The only successes we can point to are dependent on our heavily armed full occupation forces being there to prop up the government from its own people, and the payola to the bad actors.

They need the capacity to do so against an organized insurgency. We have to a) provide local security until the capability is in place with local forces and b) train them.

Yeah, we have been saying that for 6 years and yet we still keep our full occupation force there to keep the peace. Saddam did that with just a bluff.

We most certainly have the right to enforce our way of government on others at the end of a gun. We have along history of doing so. It is in their interest.

Just because we have done it in the past doesn't make it right. We should have learned that from Vietnam.



I not that it is not necesarily the most authoritative report on the war on terror, but the most authoritative report on the failure of our war on terror. It shows the growth in terror since the Vietnam war showed that it was an effective strategy for underpowered forces against established armies. It is non-linear warfare.

We have successes that you are not interested in highlighting, since it undermines your position.

I have seen no successes that merited the killing of tens of thousands of innocent civilians and 3 trillion dollars of debt.

You are not being objective, you are being partisan and selective.

I blame the Democrats that supported our war with Iraq as much as I do the Republicans. How is that being biased?
 
Our "failure" in this war is exactly as OBL pointed out after Clinton pulled out and refused to stand up in Somalia, and that is that a significant portion of the population in the US does not have the stomach for what is needed to win in this type of war.
j-mac

You are right the US does not have the stomach for this type of war ~ the stupid and immoral type of war.
 
You are right the US does not have the stomach for this type of war ~ the stupid and immoral type of war.


What would be the moral response to watching 3,000 of our own citizens killed on 9/11?


j-mac
 
The reality as I understand it is that he had conflicting intelligence reports. He had a long history of reports, from the CIA, from Britain, from France, from Germany all stating the WMD programs were active in Iraq and he had weapons. He had additional reeports, less in number, that this was not the case. He took the benefit of the doubt, in a post 9-11 world and assumed Saddam had them. This is not as bad by a long shot.

Before he places our youth in harms way, the Commander-in-Chief has the responsibility to confirm and double confirm a threat. That was not done.
Either that or the intel was doctored, which seems to be the case as indicated by disclosures since then. Either way, it was wrong.

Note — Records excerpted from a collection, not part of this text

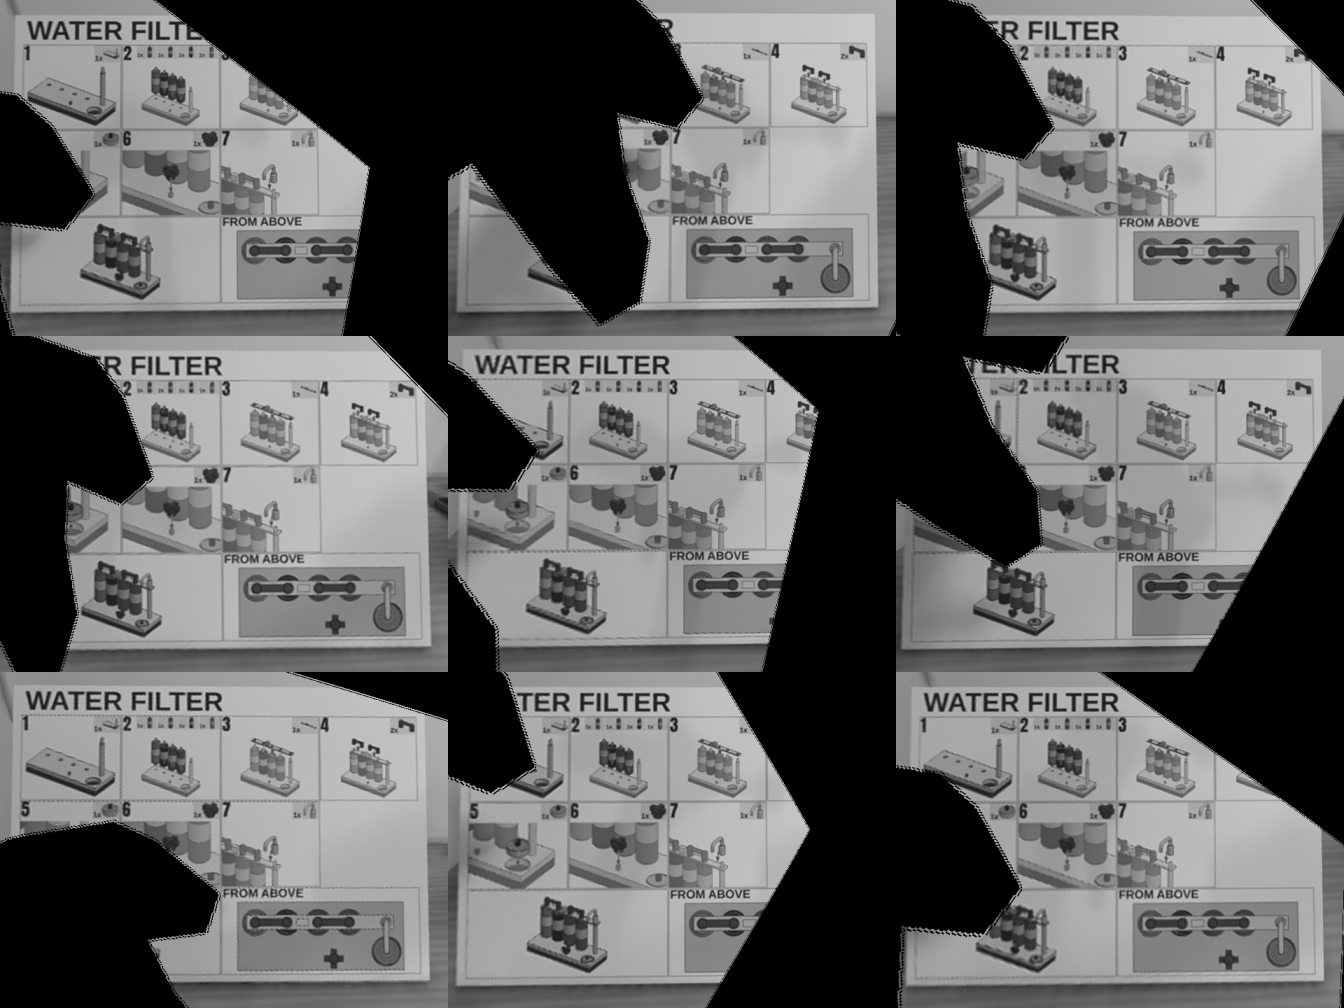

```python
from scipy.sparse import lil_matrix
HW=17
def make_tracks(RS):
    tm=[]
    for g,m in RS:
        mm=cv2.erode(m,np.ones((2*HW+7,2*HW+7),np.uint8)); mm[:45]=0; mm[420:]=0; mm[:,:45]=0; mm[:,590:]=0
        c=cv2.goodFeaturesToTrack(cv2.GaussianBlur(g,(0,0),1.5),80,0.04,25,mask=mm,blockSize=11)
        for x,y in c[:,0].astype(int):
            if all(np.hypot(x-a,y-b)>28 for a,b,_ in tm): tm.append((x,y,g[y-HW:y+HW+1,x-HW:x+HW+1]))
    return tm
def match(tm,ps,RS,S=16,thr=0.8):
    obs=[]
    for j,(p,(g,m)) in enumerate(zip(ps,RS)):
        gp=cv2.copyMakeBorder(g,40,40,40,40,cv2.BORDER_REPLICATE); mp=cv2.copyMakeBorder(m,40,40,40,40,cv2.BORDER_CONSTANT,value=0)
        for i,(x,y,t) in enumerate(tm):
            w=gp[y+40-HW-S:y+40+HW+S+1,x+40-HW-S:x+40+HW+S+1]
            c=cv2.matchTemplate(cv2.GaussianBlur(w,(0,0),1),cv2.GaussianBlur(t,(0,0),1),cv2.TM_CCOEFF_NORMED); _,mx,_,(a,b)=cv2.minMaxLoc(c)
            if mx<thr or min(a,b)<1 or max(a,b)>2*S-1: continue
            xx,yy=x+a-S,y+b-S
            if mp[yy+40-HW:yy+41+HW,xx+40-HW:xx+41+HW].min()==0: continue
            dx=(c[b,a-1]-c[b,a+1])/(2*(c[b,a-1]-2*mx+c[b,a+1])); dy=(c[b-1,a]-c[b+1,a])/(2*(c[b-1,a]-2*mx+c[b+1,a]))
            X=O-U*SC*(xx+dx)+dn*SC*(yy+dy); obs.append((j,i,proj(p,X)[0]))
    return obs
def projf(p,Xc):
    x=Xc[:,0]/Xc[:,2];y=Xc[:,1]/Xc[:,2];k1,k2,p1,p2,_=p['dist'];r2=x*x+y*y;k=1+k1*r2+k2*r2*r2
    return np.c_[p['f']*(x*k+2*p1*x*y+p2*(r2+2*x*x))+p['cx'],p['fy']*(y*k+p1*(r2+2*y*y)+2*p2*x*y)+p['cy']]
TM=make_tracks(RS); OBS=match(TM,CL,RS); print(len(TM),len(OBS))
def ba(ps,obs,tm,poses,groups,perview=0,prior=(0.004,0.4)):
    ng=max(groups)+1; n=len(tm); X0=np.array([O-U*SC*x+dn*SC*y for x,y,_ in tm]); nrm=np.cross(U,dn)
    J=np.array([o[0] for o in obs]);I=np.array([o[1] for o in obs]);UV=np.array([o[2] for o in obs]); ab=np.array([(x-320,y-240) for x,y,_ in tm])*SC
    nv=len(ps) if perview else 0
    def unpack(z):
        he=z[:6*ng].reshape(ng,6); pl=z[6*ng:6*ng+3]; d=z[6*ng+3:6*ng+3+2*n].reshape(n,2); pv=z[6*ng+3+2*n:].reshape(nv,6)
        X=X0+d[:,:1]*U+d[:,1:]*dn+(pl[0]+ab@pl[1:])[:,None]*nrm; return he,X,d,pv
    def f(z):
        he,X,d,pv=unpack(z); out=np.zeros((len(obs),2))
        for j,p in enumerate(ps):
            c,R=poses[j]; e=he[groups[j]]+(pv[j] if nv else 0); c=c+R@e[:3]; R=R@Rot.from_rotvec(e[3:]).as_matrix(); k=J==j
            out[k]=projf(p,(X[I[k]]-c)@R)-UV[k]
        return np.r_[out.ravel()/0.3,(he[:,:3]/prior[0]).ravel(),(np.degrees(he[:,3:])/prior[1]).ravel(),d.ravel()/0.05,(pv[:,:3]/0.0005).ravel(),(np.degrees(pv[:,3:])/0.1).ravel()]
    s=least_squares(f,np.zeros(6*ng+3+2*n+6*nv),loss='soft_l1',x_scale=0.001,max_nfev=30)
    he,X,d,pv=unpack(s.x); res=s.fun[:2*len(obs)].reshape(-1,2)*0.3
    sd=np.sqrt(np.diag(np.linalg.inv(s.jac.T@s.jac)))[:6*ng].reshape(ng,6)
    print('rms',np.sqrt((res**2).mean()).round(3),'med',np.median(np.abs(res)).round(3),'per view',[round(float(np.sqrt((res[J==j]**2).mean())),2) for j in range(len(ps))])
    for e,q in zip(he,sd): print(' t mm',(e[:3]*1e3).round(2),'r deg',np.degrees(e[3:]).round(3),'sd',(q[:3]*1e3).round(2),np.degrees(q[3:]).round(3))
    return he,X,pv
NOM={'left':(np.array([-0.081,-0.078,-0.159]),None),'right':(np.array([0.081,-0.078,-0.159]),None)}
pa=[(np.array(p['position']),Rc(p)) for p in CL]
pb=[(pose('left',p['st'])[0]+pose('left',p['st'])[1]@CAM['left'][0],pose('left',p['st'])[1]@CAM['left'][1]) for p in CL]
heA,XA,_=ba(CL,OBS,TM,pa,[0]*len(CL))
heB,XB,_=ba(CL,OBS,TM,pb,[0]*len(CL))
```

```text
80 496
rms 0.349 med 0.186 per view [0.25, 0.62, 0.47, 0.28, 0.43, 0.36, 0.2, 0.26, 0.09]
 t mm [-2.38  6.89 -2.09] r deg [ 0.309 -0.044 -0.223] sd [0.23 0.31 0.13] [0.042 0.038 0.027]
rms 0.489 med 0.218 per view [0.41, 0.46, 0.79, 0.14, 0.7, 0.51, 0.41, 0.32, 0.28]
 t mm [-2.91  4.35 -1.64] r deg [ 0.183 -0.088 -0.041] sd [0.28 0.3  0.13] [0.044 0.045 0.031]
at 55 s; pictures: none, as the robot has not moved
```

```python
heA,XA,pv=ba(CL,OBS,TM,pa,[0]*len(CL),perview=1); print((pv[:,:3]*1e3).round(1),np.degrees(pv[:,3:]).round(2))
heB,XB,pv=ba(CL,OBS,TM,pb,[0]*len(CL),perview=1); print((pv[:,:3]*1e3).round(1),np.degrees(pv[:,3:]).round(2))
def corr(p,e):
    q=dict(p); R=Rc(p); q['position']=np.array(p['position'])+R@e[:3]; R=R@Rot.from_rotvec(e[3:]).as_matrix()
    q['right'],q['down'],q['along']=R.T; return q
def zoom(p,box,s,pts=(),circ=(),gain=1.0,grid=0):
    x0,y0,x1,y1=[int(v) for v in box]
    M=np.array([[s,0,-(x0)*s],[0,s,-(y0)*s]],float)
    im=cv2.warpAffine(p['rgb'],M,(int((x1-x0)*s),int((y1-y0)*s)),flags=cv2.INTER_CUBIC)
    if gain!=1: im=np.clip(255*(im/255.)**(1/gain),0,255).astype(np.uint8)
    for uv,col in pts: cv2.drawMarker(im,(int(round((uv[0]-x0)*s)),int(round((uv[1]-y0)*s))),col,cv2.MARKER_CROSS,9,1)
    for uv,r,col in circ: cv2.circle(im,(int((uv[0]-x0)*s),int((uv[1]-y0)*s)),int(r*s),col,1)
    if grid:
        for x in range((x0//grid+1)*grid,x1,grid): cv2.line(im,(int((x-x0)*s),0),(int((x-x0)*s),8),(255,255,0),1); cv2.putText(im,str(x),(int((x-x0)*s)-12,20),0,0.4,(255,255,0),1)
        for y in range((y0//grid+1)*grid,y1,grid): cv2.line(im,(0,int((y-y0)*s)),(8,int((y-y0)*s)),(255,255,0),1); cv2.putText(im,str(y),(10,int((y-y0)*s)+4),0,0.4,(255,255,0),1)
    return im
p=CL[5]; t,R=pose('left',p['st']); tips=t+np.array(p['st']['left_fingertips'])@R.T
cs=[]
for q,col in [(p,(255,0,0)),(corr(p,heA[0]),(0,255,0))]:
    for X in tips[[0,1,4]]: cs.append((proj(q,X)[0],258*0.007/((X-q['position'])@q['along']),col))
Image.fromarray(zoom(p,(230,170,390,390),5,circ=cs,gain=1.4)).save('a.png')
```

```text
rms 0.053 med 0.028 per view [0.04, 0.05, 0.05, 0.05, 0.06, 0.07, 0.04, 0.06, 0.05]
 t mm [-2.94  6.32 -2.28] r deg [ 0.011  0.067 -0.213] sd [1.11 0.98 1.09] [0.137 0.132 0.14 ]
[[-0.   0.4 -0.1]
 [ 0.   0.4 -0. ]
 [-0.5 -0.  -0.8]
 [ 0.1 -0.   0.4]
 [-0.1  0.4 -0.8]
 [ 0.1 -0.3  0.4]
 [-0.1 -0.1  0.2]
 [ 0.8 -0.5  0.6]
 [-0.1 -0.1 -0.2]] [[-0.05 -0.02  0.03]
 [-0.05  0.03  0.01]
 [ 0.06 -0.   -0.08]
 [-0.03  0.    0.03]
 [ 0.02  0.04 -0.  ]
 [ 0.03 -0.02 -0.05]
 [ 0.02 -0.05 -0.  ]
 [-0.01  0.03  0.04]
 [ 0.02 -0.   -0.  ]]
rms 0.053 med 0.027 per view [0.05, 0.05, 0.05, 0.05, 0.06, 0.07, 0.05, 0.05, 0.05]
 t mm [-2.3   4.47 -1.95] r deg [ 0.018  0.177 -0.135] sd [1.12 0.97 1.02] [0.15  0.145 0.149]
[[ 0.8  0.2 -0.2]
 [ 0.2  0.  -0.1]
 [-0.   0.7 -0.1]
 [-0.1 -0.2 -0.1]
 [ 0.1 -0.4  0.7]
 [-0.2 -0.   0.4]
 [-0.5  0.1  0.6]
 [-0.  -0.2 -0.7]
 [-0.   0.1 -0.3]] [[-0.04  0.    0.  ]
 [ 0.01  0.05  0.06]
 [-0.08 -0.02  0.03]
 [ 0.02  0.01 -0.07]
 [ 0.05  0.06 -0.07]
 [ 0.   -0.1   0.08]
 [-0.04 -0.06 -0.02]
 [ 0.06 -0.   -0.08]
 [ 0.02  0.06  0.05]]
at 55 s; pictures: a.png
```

We don't covet their oil, nor do we steal it. We buy oil on the open market.

I think oil made it geopolitically important. I don't think that made it in our interest.

But Saddam had kicked out the US oil companies and had threatened to switch the Euro, and they had attacked our oil spigot in Kuwait.

I think it was in our interest to spread democracy. This is something that liberals should support.

That is a BS excuse for attacking and occupying a country that was of no threat to us. Democracy does not work when you force it on others at the end of a gun.